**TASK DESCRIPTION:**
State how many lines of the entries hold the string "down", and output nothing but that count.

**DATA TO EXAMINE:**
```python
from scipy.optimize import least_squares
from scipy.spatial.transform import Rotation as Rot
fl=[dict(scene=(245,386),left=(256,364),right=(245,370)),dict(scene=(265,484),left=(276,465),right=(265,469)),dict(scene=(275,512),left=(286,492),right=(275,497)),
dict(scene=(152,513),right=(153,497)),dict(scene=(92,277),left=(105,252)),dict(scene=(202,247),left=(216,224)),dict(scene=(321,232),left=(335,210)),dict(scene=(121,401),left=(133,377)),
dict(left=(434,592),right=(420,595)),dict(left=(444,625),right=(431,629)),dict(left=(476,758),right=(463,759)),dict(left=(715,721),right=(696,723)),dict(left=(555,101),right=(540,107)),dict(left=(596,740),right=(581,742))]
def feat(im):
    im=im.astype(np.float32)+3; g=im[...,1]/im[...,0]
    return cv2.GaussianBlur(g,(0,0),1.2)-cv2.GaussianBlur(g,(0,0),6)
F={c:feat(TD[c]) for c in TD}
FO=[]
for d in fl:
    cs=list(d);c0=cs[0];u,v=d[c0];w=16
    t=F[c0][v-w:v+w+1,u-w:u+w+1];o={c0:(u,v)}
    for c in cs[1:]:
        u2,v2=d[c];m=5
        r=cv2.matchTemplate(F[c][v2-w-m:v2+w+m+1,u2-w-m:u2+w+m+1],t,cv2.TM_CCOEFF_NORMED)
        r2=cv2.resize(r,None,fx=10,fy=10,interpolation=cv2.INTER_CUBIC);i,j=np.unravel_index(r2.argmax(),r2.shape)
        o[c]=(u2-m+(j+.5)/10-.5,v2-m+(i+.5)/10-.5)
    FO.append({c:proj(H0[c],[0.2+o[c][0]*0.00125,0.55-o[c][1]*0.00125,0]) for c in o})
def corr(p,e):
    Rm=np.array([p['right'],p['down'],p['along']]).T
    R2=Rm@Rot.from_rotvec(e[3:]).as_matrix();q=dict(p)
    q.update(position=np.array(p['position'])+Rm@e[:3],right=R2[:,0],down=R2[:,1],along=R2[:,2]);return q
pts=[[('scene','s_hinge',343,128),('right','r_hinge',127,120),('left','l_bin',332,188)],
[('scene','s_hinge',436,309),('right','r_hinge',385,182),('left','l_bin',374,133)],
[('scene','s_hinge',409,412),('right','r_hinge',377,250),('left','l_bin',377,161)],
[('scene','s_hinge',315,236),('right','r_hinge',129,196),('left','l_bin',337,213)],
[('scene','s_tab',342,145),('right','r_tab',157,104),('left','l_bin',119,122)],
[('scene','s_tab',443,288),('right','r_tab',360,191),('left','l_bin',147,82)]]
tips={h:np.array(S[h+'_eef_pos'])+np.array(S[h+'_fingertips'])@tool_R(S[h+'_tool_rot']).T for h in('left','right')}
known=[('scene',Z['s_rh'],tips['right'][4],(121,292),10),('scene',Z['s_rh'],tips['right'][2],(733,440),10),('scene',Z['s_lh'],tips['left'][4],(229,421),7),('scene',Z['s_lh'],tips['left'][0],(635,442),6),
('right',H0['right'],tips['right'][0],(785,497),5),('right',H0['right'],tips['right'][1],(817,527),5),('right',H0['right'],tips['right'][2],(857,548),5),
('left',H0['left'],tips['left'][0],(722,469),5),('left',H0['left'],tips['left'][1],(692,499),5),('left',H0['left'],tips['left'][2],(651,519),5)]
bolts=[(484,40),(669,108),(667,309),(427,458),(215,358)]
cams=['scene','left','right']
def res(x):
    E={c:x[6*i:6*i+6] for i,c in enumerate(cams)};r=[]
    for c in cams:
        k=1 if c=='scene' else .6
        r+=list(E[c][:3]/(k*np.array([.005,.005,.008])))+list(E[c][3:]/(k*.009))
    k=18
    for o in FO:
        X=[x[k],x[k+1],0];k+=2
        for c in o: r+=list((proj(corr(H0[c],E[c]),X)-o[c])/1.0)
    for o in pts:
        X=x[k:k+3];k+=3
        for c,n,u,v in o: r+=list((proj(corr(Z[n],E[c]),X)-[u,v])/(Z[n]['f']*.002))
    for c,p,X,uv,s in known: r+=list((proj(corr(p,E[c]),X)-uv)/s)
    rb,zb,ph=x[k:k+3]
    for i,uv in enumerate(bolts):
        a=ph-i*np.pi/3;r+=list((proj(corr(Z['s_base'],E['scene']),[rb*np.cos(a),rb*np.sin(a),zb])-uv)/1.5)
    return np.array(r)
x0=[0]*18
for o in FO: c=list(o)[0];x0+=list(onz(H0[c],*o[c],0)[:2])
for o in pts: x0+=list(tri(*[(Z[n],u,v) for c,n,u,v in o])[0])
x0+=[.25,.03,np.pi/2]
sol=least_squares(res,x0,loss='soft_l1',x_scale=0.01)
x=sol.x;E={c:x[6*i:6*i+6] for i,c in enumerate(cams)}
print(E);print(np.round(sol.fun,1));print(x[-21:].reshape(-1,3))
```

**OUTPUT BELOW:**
2